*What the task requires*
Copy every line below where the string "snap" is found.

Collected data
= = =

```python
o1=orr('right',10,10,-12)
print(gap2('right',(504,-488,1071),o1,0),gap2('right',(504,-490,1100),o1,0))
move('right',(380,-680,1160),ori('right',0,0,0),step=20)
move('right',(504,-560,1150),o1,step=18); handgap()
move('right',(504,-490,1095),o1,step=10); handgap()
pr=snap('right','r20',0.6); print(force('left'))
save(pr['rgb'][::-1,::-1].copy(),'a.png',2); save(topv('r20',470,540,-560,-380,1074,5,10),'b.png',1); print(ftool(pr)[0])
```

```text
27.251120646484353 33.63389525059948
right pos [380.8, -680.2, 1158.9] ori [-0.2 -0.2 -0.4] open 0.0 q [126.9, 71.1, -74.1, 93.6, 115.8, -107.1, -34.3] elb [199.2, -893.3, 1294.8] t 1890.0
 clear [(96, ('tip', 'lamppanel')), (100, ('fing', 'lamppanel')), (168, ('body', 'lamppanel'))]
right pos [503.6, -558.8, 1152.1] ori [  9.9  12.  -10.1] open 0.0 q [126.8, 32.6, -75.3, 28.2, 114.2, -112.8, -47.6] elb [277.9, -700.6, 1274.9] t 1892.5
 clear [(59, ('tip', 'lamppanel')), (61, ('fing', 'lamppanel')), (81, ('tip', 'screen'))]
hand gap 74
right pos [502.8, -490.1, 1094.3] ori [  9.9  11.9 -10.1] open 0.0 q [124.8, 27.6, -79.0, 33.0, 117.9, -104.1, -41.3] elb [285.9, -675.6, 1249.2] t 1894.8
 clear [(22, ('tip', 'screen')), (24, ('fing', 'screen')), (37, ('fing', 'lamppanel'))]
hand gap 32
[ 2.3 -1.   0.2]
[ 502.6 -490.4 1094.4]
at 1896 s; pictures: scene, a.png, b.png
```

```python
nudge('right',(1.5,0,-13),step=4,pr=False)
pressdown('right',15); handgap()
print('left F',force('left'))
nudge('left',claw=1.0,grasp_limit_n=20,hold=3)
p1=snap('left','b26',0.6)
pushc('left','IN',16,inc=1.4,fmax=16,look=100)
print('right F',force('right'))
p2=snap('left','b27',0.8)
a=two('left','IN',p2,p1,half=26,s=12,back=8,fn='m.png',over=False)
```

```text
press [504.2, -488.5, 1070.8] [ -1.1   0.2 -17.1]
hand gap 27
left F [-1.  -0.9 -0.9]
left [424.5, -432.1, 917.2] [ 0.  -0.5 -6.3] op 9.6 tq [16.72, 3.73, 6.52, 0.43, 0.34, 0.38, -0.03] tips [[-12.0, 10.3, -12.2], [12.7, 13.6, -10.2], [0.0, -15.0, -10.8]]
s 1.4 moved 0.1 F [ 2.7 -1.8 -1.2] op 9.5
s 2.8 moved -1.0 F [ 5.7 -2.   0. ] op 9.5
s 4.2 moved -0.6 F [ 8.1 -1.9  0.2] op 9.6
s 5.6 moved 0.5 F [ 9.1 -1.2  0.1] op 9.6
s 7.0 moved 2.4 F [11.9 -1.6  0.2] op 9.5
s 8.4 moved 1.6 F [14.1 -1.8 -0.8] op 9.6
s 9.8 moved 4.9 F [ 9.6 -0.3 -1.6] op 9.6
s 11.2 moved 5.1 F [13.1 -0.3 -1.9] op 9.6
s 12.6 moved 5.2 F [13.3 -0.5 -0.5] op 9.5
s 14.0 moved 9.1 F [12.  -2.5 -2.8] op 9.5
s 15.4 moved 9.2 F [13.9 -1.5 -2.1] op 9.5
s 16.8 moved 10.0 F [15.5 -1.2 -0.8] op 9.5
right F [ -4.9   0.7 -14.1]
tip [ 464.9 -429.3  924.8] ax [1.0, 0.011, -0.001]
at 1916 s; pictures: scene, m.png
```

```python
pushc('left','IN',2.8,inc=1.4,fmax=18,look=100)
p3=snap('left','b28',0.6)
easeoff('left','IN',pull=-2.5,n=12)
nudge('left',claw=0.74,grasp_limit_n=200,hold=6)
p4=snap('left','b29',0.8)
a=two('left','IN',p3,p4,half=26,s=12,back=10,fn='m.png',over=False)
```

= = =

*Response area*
pr=snap('right','r20',0.6); print(force('left'))
p1=snap('left','b26',0.6)
p2=snap('left','b27',0.8)
p3=snap('left','b28',0.6)
p4=snap('left','b29',0.8)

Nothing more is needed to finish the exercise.